Birmingham City Council has won two High Court injunctions preventing traveller encampments for two years on four public spaces in Birmingham, including 3 in the south west of the city.
The injunctions were granted yesterday (Monday 17th July) at Birmingham High Court by by the Honourable Mr Justice Morris and will stay in force until July 2019.
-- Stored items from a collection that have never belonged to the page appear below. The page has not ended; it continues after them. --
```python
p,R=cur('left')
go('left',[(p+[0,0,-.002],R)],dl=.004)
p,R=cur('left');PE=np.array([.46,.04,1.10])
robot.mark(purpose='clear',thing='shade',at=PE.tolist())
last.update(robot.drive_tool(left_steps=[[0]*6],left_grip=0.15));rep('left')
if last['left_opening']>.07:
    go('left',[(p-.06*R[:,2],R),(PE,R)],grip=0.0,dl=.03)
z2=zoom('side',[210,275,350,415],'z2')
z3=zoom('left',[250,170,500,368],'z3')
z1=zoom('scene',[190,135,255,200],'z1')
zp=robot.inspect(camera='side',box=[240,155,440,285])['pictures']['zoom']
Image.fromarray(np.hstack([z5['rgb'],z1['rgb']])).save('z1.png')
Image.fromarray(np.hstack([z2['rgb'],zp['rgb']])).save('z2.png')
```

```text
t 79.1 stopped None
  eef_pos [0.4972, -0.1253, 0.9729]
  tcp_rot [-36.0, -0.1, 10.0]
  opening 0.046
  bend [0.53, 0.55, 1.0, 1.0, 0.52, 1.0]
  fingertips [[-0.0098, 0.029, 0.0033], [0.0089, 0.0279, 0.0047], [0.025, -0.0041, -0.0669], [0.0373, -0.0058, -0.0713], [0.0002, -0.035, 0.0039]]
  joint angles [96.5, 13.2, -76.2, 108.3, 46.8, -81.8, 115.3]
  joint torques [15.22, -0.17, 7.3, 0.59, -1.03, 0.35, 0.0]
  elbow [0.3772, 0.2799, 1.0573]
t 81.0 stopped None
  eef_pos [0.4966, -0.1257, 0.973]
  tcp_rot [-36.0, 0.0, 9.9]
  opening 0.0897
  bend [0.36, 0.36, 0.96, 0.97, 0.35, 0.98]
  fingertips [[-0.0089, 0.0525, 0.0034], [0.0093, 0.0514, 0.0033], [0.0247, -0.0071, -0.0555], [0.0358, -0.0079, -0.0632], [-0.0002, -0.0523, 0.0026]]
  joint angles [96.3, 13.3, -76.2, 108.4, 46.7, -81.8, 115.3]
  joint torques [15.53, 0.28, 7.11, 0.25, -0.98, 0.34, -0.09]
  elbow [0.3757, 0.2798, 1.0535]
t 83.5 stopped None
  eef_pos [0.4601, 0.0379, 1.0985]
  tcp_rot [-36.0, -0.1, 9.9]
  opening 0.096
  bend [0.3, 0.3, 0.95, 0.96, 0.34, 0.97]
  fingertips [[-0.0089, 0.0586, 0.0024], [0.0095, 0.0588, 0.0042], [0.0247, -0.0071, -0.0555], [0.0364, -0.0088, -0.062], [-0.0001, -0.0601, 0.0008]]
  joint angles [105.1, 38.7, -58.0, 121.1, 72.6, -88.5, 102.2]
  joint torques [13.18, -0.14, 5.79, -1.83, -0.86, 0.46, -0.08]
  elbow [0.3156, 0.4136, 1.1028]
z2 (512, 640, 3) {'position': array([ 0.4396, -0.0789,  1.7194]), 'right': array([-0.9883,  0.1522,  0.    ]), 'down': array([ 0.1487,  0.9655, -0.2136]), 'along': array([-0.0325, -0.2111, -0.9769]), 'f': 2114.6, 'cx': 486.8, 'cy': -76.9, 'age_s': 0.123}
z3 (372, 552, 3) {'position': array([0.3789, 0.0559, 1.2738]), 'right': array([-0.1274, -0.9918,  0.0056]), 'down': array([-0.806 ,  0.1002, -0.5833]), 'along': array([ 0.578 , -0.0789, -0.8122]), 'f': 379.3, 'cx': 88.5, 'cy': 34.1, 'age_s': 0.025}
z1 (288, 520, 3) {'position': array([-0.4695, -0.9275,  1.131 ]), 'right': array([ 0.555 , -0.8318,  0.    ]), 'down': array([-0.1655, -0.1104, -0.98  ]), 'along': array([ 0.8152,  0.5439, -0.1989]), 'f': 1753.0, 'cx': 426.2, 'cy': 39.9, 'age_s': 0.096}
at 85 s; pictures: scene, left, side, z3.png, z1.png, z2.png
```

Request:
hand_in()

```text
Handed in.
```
Under mounting pressure to deal with repeated incursions into public parks across the city, this is the first time the council has used injunctions to prevent unauthorised encampments on council-owned land. The council’s Environmental Health department applied for the injunctions after recent encampments where residents complained of anti-social behaviour and the council were left with hefty bills to clean up the resulting fly-tipping.
What the injunctions mean
The injunctions ban households from setting up, joining or being a part of encampments any of four named sites across Birmingham:
- Hazelwell Park in Stirchley
- Perry Park and Alexander Stadium
- Selly Oak Park
- Selly Park recreation ground
Anyone who breaches the orders:
- may be arrested
- will be guilty of contempt of court
- may be fined, have their assets seized or face imprisonment.
Injunctions for further sites?
Mark Croxford, Head of Environmental Health at Birmingham City Council, said: “We have succeeded in getting two High Court injunctions which ban any encampments from moving onto four of the city’s parks and recreation grounds for two years, until July 2019.
“This is a new tool for us to use to prevent anti-social behaviour and fly-tipping associated with unauthorised encampments. We will monitor the impact this has on the four sites and may look at taking similar action on other locations affected by repeat incursions.”